1) Incidences physiques
Par ailleurs, la focalisation du regard de l’usager pour une longue durée sur le petit écran du Smartphone peut engendrer une fatigue visuelle qui s’accompagne parfois par une insomnie. En effet, la lumière émise par les écrans du Smartphone ou des tablettes tend à réduire le désir de sommeil. Selon une étude américaine effectuée par « OnlinePsychologyDegree.net», la mélatonine communément appelée hormone du sommeil est réduite de 22% par tranche de deux heures d’exposition aux lumières d’un écran. Rester exposer à ces dernières tard dans la soirée aura tendance non seulement à repousser l’échéance mais également à moins ressentir le besoin de sommeil. Ce qui engendre, le lendemain dès le réveil, une sensation de fatigue et la perturbation du rendement de l’individu ainsi que sa capacité à se concentrer à la fois sur soi-même et sur les devoirs, la lecture d’un texte proposé à l’examen.
2) Incidences psychiques
Depuis l’avènement de la téléphonie mobile, des études scientifiques ont révélé que l’usage de ce dispositif n’est pas anodin pour la santé de ceux qui l’utilisent ainsi que ceux qui sont exposés en permanence aux ondes qu’il reçoit et qu’il émet. Avec l’émergence des Smartphones, ce problème n’a pas été résolu mais bien au contraire, l’usage du dispositif innovant pendant des durées de temps de plus en plus longues (étant donné qu’il offre plusieurs services et fonctionnalités) a augmenté considérablement le risque de la lésion de l’ADN cellulaire en raison de l’exposition du cerveau de l’usager aux radiations. Malencontreusement, ce genre de lésion peut provoquer des tumeurs cancéreuses qui peuvent être fatales pour l’être humain.
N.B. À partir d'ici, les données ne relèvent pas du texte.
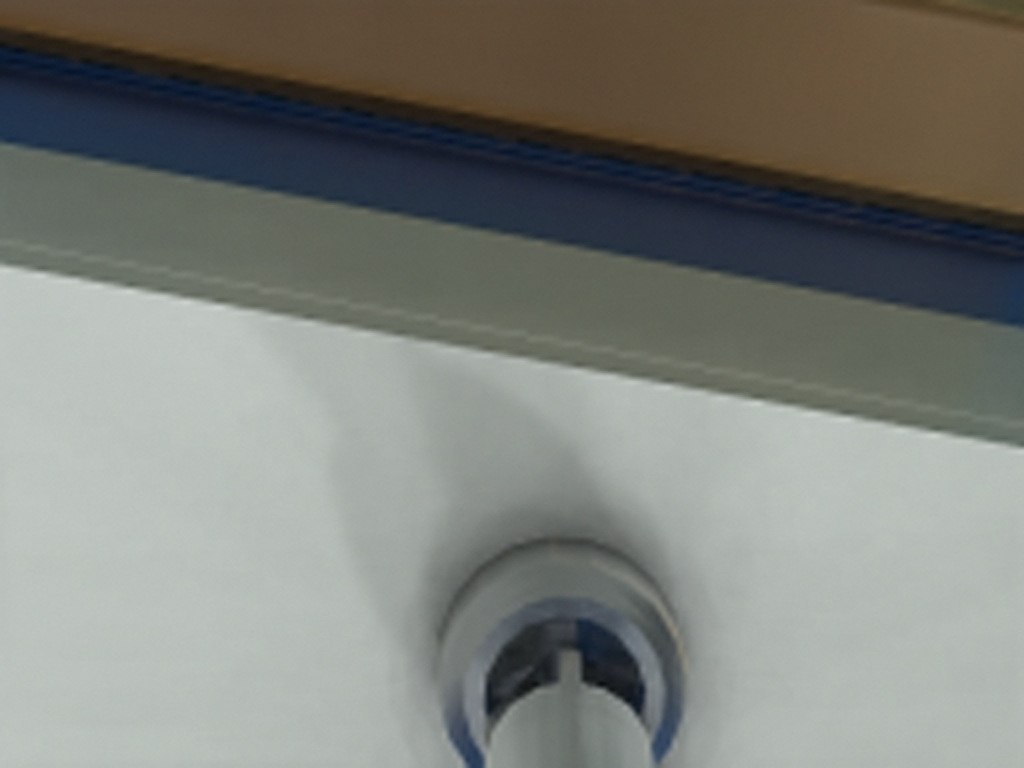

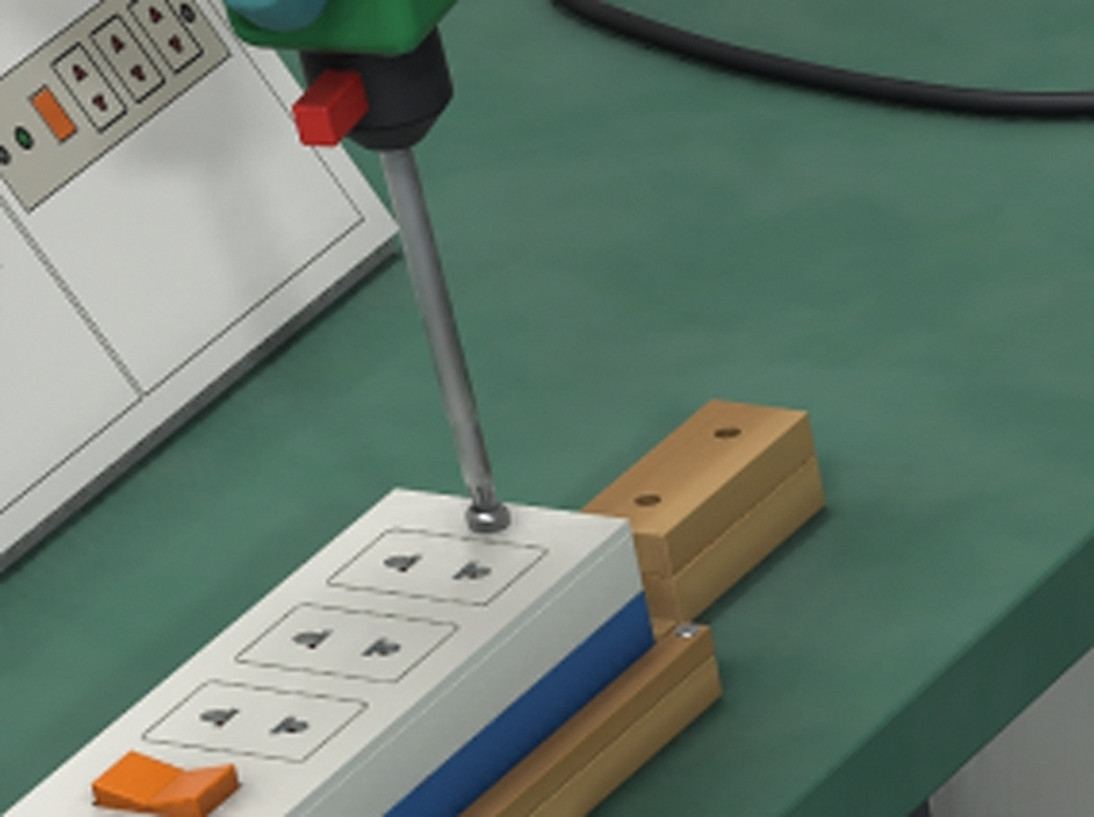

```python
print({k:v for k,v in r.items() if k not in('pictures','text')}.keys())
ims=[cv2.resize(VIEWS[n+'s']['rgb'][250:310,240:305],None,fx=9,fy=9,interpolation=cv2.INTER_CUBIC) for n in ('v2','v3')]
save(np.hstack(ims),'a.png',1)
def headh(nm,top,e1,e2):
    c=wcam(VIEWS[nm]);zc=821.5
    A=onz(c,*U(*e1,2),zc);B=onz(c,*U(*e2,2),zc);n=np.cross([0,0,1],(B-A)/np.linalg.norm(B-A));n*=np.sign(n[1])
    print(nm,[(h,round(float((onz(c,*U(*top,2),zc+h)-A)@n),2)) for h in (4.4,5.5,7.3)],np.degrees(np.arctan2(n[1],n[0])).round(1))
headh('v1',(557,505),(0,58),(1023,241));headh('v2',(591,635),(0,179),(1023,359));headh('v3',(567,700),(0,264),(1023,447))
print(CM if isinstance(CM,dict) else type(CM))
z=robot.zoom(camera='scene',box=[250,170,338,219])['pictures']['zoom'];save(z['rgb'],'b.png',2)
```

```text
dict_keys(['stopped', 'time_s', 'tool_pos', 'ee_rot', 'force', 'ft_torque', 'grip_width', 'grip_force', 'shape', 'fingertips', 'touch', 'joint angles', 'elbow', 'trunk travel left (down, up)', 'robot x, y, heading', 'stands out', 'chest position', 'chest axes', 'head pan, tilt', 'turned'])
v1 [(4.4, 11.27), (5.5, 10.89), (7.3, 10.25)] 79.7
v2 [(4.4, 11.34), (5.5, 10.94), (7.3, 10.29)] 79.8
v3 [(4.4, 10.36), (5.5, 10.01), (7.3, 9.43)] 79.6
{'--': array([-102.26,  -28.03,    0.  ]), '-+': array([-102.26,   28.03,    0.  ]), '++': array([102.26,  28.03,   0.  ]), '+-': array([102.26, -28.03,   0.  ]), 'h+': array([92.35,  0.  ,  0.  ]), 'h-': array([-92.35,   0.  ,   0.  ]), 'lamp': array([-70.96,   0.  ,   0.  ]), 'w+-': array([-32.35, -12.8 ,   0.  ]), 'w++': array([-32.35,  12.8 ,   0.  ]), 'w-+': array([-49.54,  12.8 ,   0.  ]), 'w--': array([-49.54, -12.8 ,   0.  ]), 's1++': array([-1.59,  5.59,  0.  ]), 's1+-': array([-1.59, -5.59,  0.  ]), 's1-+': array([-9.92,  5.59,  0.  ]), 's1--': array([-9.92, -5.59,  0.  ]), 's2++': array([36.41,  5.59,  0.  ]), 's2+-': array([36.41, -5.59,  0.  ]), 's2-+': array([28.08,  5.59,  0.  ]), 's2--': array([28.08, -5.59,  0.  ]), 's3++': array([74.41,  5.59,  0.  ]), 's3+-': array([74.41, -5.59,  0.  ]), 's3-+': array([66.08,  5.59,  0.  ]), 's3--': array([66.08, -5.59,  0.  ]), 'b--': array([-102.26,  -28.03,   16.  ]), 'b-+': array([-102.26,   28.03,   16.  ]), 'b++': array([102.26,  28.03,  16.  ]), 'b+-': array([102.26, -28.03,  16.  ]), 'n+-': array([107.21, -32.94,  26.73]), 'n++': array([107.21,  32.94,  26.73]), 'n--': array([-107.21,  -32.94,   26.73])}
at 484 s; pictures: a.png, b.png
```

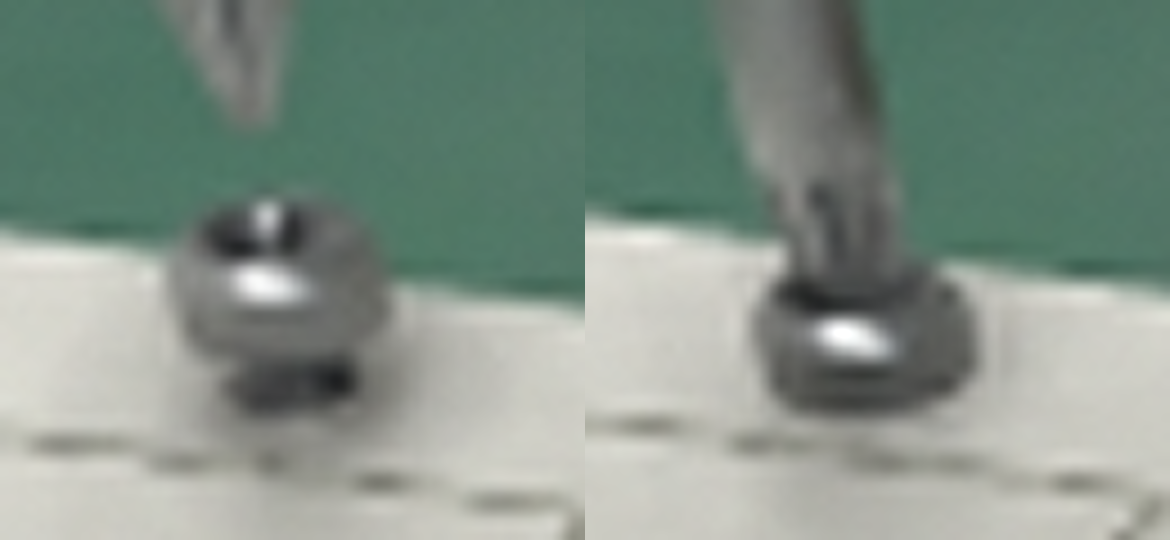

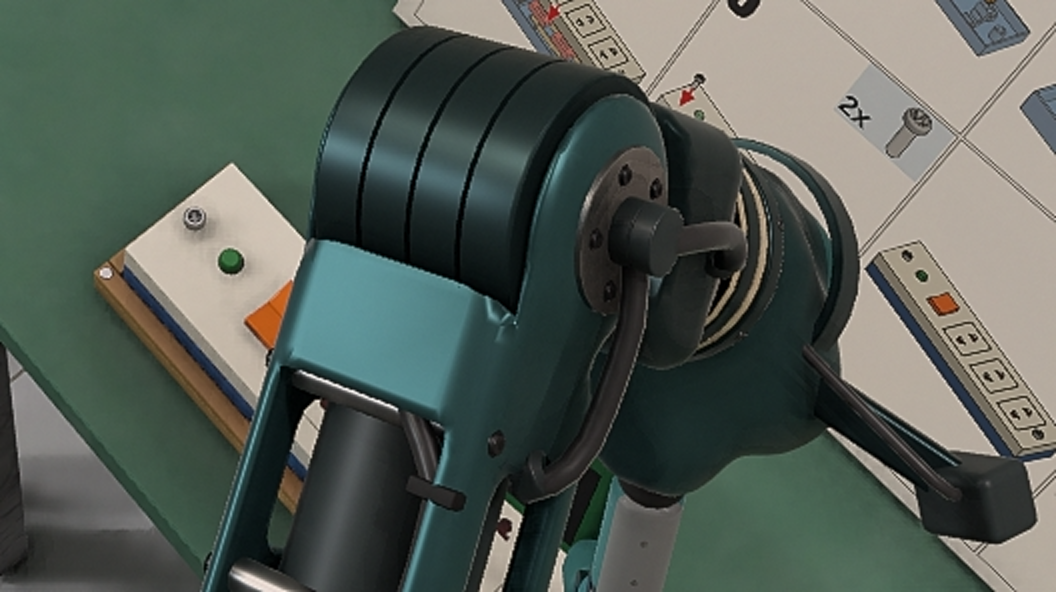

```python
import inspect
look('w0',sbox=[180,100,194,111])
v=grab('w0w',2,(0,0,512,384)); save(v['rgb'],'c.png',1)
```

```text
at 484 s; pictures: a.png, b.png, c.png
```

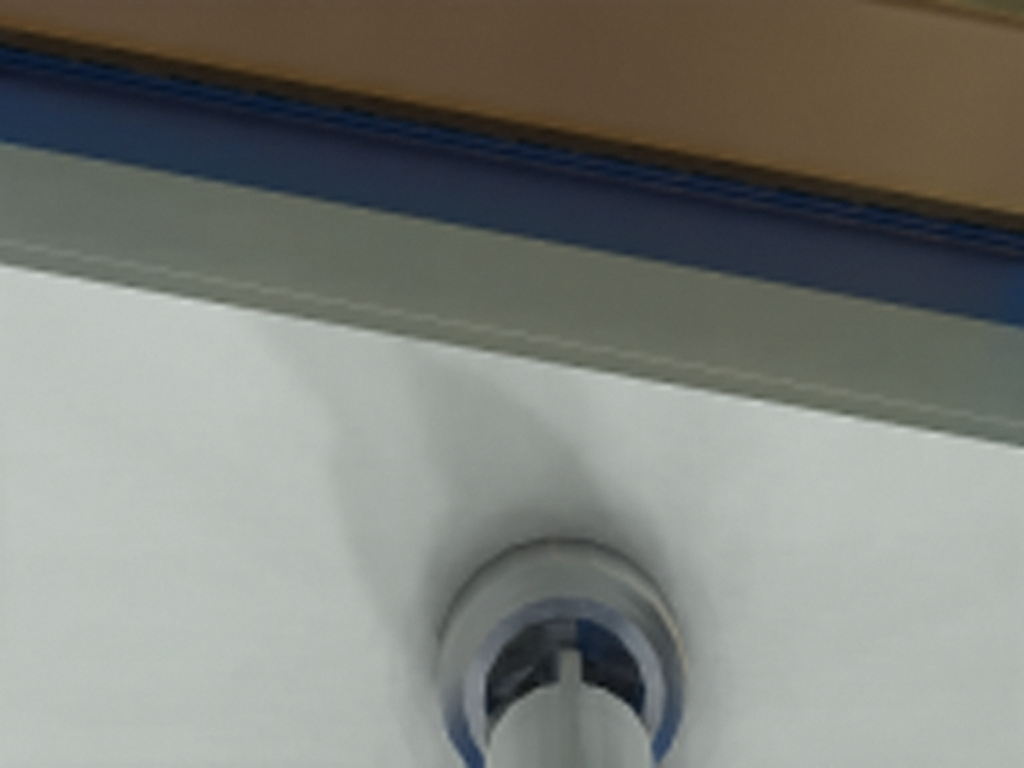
Les usages excessifs se développent considérablement pendant l’adolescence et pour la majorité des utilisateurs, ils constituent un état transitoire qui passe avec le temps. Pour d’autres, cette phase peut se prolonger sur une durée de temps bien longue et peut aussi devenir problématique dans le sens où elle marque l’état psychique de l’individu, influence le cours de sa vie et la construction de sa personnalité.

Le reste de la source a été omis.